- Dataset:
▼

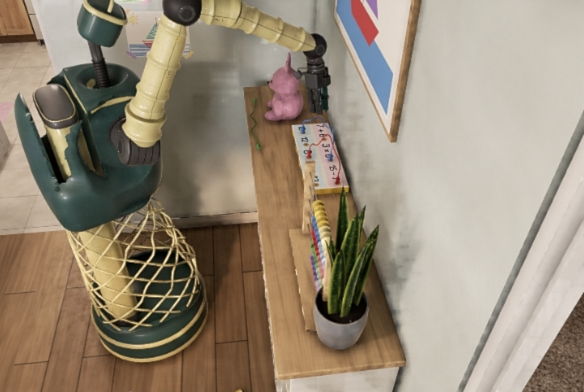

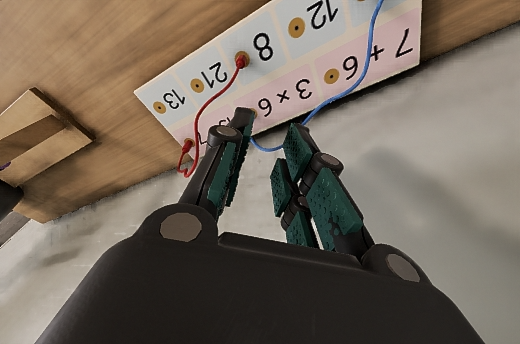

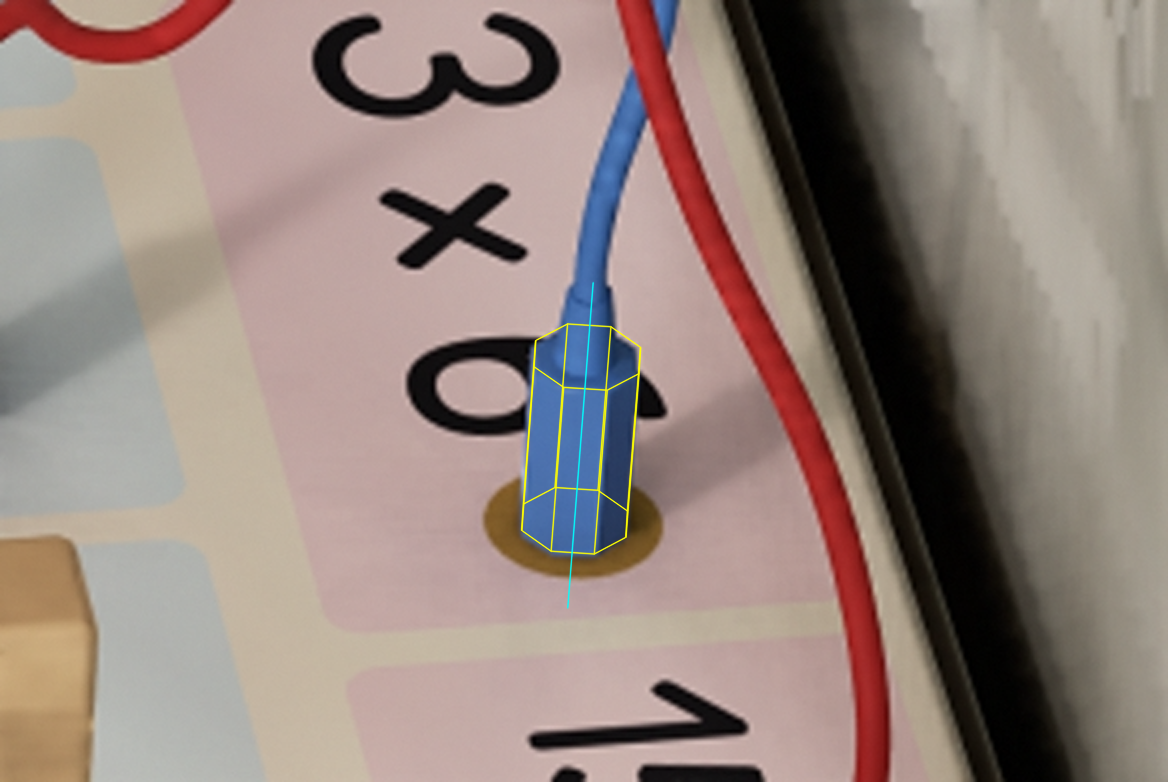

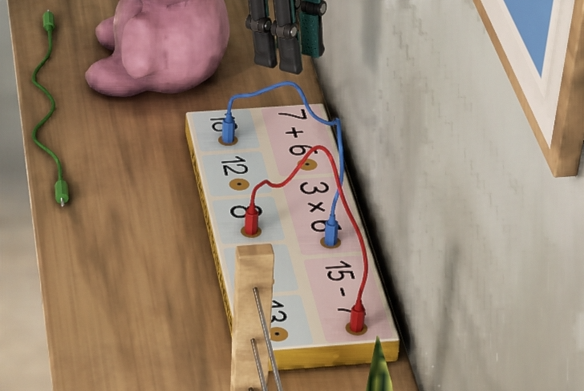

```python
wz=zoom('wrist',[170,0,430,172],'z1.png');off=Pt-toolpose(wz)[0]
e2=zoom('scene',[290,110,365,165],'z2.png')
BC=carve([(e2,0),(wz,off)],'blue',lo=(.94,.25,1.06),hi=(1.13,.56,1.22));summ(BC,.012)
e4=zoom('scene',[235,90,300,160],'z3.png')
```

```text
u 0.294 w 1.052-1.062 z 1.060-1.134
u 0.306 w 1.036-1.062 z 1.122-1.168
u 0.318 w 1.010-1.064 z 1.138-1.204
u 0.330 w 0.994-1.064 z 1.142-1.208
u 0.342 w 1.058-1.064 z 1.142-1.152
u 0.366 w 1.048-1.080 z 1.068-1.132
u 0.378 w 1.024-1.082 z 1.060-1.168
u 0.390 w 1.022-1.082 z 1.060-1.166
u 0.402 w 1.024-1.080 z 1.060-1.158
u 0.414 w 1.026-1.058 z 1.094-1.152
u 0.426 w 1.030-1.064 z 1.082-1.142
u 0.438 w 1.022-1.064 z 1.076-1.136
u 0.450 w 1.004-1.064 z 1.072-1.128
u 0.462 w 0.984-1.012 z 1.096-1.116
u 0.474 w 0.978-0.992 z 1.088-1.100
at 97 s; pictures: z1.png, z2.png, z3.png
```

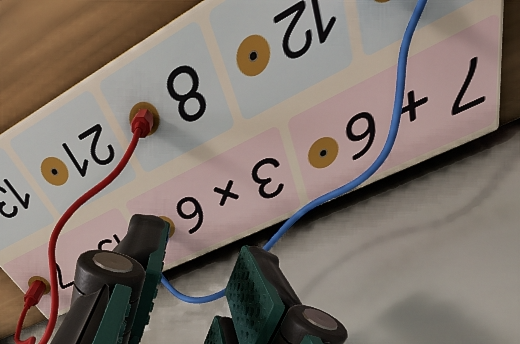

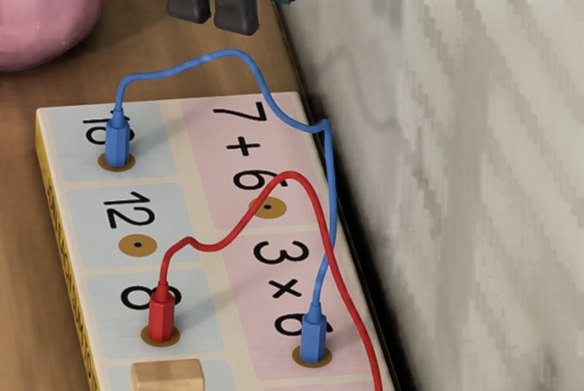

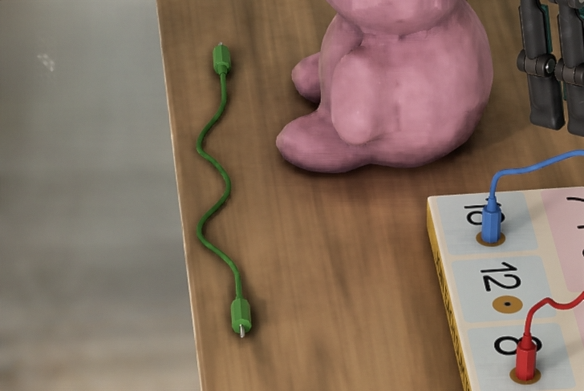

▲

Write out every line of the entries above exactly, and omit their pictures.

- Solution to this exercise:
```python
wz=zoom('wrist',[170,0,430,172],'z1.png');off=Pt-toolpose(wz)[0]
e2=zoom('scene',[290,110,365,165],'z2.png')
BC=carve([(e2,0),(wz,off)],'blue',lo=(.94,.25,1.06),hi=(1.13,.56,1.22));summ(BC,.012)
e4=zoom('scene',[235,90,300,160],'z3.png')
```

```text
u 0.294 w 1.052-1.062 z 1.060-1.134
u 0.306 w 1.036-1.062 z 1.122-1.168
u 0.318 w 1.010-1.064 z 1.138-1.204
u 0.330 w 0.994-1.064 z 1.142-1.208
u 0.342 w 1.058-1.064 z 1.142-1.152
u 0.366 w 1.048-1.080 z 1.068-1.132
u 0.378 w 1.024-1.082 z 1.060-1.168
u 0.390 w 1.022-1.082 z 1.060-1.166
u 0.402 w 1.024-1.080 z 1.060-1.158
u 0.414 w 1.026-1.058 z 1.094-1.152
u 0.426 w 1.030-1.064 z 1.082-1.142
u 0.438 w 1.022-1.064 z 1.076-1.136
u 0.450 w 1.004-1.064 z 1.072-1.128
u 0.462 w 0.984-1.012 z 1.096-1.116
u 0.474 w 0.978-0.992 z 1.088-1.100
at 97 s; pictures: z1.png, z2.png, z3.png
```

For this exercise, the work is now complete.